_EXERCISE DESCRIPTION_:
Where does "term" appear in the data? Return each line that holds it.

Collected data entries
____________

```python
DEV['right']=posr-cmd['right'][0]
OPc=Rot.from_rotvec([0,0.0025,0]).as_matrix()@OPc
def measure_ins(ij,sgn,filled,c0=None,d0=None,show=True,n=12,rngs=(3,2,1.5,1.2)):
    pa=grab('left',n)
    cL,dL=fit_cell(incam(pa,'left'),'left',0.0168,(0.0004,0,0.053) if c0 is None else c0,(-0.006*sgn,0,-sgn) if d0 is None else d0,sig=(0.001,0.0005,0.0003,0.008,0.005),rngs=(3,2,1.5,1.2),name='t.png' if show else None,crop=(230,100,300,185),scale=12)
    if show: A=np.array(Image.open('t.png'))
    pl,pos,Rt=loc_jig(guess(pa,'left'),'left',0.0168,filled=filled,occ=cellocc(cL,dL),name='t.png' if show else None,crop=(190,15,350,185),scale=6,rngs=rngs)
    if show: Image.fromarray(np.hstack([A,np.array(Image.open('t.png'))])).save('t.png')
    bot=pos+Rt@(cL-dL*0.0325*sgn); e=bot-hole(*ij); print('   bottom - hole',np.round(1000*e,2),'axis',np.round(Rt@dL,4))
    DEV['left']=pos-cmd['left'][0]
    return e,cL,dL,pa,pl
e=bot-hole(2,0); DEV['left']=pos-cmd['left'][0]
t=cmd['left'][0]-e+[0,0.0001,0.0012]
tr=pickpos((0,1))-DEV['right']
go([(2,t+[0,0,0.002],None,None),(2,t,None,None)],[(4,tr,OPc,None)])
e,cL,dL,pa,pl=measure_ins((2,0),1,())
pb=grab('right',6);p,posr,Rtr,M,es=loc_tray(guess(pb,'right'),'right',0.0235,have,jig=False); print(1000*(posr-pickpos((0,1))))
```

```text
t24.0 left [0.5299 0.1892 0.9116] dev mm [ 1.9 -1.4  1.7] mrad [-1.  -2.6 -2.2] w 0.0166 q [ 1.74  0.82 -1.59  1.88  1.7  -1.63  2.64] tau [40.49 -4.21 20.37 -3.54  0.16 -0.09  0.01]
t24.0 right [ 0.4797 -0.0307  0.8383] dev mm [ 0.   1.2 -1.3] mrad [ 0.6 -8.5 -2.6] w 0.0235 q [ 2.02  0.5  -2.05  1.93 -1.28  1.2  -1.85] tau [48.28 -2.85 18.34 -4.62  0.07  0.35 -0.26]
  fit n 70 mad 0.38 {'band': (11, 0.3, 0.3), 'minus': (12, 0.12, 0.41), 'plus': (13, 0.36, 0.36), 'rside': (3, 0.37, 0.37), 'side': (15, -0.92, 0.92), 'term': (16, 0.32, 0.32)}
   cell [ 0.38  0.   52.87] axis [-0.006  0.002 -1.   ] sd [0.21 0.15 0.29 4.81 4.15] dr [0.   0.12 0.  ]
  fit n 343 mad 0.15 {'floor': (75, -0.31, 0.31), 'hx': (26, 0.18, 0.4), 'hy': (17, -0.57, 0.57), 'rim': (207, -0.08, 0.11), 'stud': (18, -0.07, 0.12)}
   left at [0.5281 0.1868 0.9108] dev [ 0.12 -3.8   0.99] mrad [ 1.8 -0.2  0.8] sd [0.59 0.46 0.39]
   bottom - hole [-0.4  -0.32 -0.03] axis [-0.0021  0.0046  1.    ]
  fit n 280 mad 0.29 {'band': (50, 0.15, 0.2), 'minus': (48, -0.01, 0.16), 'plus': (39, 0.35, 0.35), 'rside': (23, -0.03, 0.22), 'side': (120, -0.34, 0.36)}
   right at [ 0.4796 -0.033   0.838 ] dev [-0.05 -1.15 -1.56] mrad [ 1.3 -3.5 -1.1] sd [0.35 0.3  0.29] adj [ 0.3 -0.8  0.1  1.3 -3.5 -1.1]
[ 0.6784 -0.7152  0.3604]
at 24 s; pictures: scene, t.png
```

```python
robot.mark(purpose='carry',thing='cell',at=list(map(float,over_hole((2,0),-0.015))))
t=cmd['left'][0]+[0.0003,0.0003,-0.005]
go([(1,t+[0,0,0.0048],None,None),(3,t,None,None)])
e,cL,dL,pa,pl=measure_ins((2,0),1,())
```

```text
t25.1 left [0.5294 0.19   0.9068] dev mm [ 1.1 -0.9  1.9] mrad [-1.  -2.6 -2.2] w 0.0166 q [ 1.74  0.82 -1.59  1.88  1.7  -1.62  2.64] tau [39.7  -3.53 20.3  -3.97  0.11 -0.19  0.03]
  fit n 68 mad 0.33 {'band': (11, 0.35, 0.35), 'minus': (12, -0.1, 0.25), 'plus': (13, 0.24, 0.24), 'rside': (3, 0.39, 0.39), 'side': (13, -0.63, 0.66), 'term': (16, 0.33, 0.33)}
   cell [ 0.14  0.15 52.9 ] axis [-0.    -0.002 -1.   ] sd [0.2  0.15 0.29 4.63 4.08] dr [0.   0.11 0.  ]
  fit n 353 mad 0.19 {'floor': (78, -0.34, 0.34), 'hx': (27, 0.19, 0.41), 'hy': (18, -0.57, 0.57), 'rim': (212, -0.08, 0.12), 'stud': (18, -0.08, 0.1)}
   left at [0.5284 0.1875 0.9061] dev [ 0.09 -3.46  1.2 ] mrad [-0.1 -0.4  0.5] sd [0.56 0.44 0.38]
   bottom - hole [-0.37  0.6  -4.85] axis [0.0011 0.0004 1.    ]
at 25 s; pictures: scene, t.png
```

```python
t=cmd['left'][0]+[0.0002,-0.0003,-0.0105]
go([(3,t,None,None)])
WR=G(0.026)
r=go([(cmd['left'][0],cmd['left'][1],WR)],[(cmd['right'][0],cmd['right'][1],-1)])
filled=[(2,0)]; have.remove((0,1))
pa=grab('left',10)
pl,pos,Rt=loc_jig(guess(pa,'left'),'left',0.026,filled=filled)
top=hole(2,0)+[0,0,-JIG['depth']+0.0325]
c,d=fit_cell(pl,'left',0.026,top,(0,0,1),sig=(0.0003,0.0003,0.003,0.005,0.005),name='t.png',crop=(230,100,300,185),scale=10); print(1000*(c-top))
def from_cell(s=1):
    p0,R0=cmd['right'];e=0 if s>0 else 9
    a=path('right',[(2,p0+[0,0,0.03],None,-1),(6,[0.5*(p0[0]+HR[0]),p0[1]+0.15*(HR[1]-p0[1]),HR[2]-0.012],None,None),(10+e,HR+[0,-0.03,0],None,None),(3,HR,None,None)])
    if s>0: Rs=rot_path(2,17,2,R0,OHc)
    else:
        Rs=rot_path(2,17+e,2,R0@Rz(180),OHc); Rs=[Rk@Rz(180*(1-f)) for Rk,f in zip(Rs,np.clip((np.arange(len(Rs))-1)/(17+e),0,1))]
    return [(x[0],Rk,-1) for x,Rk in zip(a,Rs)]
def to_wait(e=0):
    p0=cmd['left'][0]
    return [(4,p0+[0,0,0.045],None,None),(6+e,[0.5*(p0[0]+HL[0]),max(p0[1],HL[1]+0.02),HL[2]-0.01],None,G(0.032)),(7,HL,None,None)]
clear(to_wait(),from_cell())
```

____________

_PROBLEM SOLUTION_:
  fit n 70 mad 0.38 {'band': (11, 0.3, 0.3), 'minus': (12, 0.12, 0.41), 'plus': (13, 0.36, 0.36), 'rside': (3, 0.37, 0.37), 'side': (15, -0.92, 0.92), 'term': (16, 0.32, 0.32)}
  fit n 68 mad 0.33 {'band': (11, 0.35, 0.35), 'minus': (12, -0.1, 0.25), 'plus': (13, 0.24, 0.24), 'rside': (3, 0.39, 0.39), 'side': (13, -0.63, 0.66), 'term': (16, 0.33, 0.33)}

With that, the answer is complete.